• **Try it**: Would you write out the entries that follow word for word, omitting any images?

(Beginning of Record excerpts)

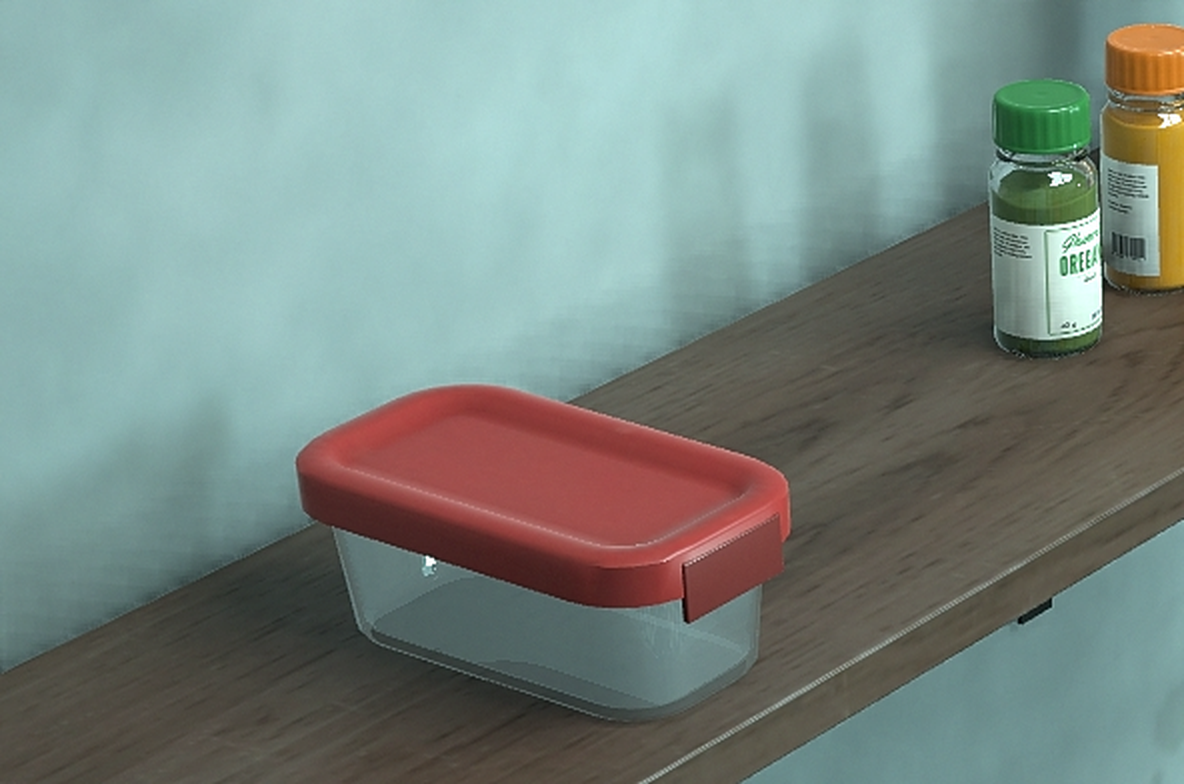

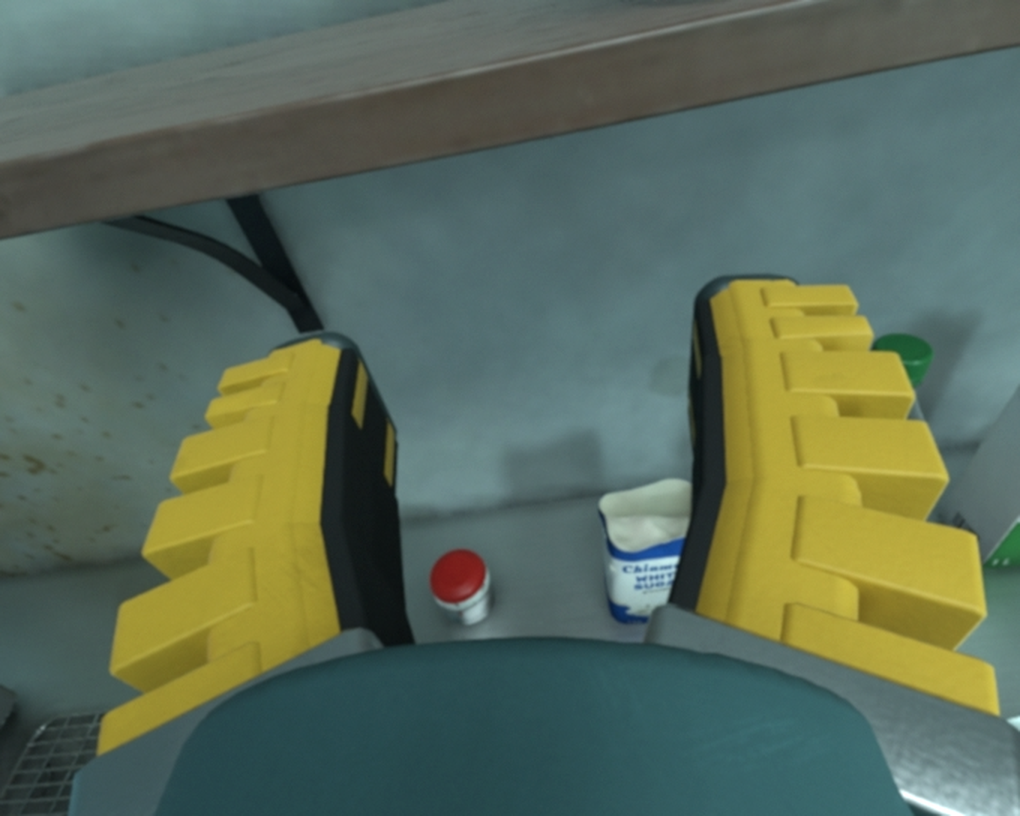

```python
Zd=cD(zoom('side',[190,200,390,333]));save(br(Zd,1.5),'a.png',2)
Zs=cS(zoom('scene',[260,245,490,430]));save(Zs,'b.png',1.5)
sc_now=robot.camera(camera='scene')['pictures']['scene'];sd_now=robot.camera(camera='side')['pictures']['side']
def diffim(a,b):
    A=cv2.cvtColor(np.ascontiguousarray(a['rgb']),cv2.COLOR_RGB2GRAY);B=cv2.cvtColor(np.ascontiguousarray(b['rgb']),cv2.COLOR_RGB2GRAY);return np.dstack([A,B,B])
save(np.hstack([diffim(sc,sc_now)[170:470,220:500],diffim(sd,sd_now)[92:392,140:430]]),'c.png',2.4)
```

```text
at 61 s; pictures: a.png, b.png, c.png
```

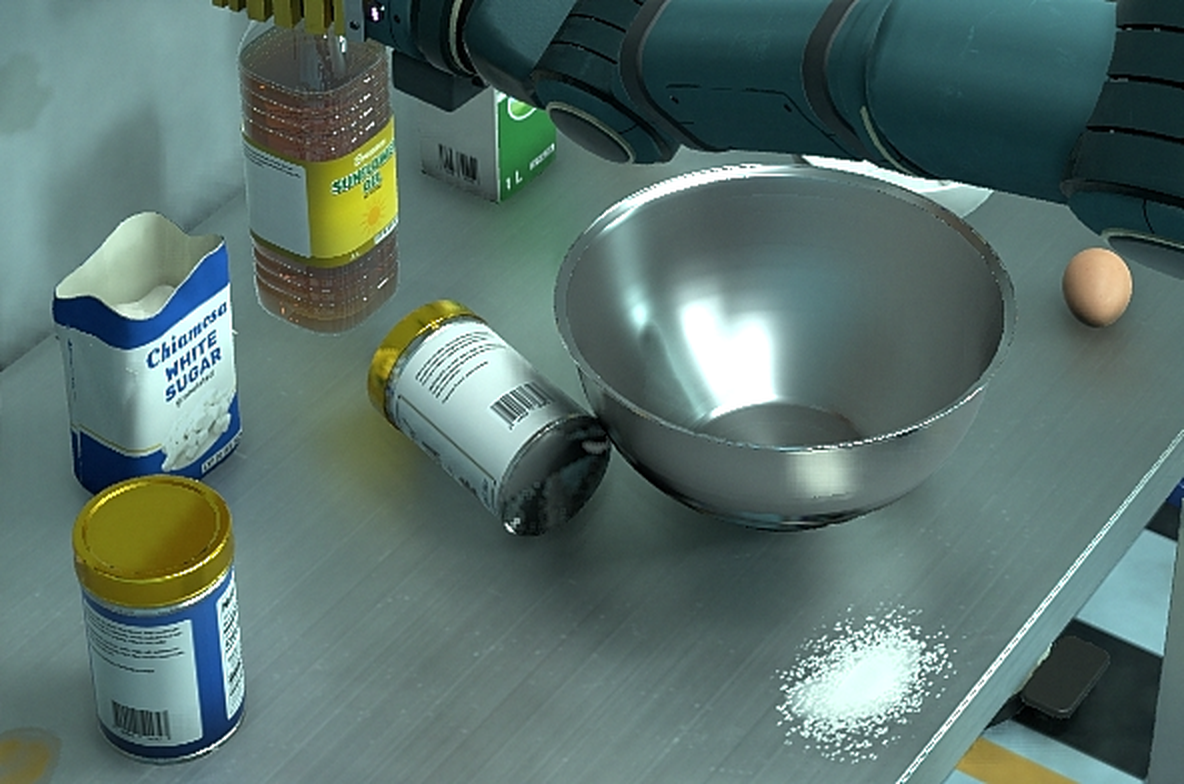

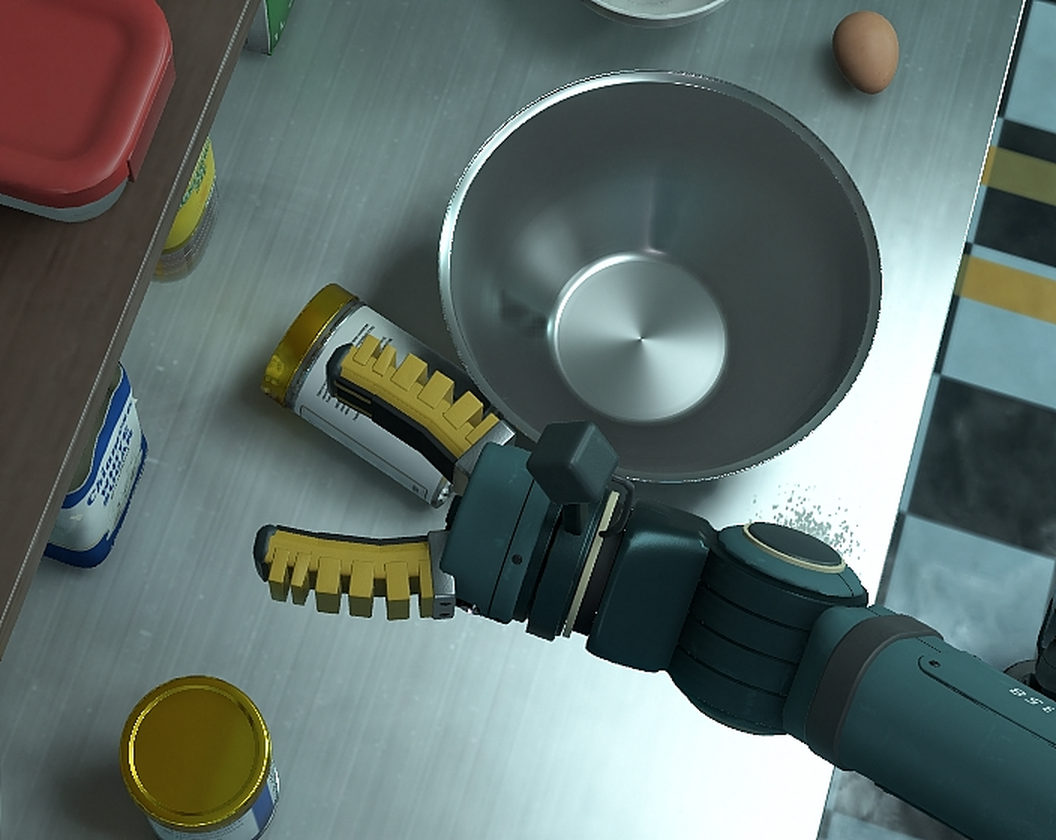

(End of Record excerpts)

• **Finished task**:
```python
Zd=cD(zoom('side',[190,200,390,333]));save(br(Zd,1.5),'a.png',2)
Zs=cS(zoom('scene',[260,245,490,430]));save(Zs,'b.png',1.5)
sc_now=robot.camera(camera='scene')['pictures']['scene'];sd_now=robot.camera(camera='side')['pictures']['side']
def diffim(a,b):
    A=cv2.cvtColor(np.ascontiguousarray(a['rgb']),cv2.COLOR_RGB2GRAY);B=cv2.cvtColor(np.ascontiguousarray(b['rgb']),cv2.COLOR_RGB2GRAY);return np.dstack([A,B,B])
save(np.hstack([diffim(sc,sc_now)[170:470,220:500],diffim(sd,sd_now)[92:392,140:430]]),'c.png',2.4)
```

```text
at 61 s; pictures: a.png, b.png, c.png
```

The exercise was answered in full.